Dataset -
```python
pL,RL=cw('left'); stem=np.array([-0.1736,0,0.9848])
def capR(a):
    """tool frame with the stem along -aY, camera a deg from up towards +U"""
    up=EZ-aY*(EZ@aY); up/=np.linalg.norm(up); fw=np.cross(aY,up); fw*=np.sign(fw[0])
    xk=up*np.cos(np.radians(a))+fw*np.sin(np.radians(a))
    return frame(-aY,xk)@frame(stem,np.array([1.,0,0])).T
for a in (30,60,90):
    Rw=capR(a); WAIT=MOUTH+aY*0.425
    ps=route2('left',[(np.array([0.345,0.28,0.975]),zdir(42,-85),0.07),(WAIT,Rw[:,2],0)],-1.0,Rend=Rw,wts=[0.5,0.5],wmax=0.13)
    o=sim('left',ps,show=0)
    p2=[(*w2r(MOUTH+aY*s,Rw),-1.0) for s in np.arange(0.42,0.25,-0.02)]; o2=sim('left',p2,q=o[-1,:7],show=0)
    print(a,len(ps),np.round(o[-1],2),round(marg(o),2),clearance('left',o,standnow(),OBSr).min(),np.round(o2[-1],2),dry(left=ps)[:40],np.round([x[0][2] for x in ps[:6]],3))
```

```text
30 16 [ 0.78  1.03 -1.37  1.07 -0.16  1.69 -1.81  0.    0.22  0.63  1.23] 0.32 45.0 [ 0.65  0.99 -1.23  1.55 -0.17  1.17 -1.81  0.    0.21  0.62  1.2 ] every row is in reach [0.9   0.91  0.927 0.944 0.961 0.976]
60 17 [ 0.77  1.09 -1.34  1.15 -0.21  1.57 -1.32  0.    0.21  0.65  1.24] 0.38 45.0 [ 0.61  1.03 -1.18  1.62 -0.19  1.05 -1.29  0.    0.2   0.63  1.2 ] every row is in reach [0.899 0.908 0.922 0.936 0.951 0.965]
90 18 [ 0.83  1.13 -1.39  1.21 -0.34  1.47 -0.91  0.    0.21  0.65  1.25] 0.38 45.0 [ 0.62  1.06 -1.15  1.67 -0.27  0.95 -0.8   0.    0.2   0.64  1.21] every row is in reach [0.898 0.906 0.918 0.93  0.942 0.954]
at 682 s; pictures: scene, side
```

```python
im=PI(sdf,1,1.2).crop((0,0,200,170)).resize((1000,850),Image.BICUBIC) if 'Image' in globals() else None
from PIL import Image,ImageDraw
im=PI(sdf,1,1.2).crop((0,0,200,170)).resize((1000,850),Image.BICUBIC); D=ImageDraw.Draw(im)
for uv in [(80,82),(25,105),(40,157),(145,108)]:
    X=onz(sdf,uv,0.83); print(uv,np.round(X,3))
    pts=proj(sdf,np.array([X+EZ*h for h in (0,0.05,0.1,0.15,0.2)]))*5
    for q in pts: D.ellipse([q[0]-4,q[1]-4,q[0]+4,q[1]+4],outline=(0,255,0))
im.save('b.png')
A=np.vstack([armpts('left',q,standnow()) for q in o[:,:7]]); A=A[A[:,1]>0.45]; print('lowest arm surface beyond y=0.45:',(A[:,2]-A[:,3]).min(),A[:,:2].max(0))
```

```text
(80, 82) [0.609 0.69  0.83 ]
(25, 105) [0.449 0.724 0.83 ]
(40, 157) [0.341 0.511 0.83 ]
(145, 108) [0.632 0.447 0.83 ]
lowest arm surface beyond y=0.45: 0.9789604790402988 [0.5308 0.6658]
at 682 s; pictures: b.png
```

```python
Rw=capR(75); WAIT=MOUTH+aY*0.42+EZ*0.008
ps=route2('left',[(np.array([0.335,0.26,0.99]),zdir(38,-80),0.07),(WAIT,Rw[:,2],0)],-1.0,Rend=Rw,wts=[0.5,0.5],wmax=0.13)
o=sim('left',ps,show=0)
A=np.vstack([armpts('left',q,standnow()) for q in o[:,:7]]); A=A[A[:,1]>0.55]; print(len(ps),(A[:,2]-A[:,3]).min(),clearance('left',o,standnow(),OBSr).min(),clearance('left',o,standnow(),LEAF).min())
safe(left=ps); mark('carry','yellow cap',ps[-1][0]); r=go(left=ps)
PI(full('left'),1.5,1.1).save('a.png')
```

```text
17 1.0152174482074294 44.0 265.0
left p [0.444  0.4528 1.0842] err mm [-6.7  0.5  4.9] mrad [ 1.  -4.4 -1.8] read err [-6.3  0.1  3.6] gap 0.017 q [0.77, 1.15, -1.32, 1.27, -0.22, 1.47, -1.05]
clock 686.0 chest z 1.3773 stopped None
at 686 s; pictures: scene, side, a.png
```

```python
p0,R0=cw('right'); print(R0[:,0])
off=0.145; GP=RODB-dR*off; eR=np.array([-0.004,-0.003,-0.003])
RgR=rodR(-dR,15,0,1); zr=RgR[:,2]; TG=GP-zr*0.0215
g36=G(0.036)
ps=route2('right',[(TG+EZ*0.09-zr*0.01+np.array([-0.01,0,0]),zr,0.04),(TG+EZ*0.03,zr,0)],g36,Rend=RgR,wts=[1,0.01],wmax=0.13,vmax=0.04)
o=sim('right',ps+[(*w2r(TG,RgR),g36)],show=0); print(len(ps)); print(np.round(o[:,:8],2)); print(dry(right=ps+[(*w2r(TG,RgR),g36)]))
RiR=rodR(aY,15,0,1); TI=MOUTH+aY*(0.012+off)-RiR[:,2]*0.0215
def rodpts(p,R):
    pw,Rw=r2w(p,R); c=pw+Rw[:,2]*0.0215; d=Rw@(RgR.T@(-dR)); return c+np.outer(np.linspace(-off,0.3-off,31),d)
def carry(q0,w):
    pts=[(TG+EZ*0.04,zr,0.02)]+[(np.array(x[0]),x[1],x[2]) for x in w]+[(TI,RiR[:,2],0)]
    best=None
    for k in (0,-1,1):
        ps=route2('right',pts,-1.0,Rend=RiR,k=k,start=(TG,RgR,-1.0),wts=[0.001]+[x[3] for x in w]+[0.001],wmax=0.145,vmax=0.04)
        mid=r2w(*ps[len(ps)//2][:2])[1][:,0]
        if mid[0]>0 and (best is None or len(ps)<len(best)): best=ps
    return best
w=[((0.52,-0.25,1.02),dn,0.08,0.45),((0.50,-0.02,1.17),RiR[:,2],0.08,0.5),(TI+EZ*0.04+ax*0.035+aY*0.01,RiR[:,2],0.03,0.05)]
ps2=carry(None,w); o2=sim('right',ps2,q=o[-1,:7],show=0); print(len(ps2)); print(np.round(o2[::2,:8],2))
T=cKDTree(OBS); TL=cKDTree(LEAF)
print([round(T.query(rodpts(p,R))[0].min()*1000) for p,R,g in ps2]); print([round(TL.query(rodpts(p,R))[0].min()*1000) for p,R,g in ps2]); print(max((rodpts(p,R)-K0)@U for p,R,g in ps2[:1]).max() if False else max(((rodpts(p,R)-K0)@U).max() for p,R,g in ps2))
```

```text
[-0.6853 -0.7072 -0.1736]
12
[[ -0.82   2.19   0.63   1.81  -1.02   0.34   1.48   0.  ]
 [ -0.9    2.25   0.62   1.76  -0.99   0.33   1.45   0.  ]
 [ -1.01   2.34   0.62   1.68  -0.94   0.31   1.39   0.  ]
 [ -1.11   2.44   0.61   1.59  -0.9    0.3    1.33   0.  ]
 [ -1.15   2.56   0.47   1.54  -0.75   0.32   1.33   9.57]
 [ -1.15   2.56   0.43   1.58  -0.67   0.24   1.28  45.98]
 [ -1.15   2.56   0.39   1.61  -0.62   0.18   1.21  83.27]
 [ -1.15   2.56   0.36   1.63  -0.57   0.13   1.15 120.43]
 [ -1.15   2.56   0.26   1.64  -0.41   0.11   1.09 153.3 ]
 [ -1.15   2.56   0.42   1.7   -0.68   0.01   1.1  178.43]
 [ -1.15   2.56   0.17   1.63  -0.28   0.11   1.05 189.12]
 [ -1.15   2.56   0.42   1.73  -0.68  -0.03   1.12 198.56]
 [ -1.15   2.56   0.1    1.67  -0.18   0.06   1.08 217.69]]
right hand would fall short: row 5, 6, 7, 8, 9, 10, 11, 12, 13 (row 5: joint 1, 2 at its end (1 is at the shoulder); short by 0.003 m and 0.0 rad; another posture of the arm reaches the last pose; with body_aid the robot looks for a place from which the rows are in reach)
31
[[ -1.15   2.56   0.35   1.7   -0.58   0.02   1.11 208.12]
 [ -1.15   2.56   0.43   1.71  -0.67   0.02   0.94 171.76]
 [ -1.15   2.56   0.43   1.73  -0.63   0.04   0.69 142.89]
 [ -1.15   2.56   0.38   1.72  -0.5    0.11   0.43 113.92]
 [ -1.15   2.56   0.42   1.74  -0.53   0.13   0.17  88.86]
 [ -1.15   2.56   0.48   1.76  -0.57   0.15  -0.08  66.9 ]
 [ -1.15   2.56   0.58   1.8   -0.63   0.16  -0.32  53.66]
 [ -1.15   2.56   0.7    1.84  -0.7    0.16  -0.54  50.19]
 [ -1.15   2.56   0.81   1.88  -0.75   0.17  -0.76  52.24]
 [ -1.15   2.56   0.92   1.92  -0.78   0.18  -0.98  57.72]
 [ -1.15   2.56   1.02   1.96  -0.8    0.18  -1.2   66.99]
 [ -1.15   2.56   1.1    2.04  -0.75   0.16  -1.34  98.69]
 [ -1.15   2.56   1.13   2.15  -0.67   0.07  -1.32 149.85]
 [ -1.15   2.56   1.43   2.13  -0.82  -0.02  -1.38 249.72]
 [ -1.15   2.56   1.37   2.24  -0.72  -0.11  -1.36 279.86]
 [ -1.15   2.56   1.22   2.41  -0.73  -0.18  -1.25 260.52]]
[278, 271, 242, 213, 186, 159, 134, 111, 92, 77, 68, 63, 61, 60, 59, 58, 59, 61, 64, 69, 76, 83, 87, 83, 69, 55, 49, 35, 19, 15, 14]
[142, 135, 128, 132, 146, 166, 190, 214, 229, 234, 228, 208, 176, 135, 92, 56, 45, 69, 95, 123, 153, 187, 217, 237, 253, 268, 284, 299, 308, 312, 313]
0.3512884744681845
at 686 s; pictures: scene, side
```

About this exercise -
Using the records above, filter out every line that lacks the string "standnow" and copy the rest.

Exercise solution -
    print(a,len(ps),np.round(o[-1],2),round(marg(o),2),clearance('left',o,standnow(),OBSr).min(),np.round(o2[-1],2),dry(left=ps)[:40],np.round([x[0][2] for x in ps[:6]],3))
A=np.vstack([armpts('left',q,standnow()) for q in o[:,:7]]); A=A[A[:,1]>0.45]; print('lowest arm surface beyond y=0.45:',(A[:,2]-A[:,3]).min(),A[:,:2].max(0))
A=np.vstack([armpts('left',q,standnow()) for q in o[:,:7]]); A=A[A[:,1]>0.55]; print(len(ps),(A[:,2]-A[:,3]).min(),clearance('left',o,standnow(),OBSr).min(),clearance('left',o,standnow(),LEAF).min())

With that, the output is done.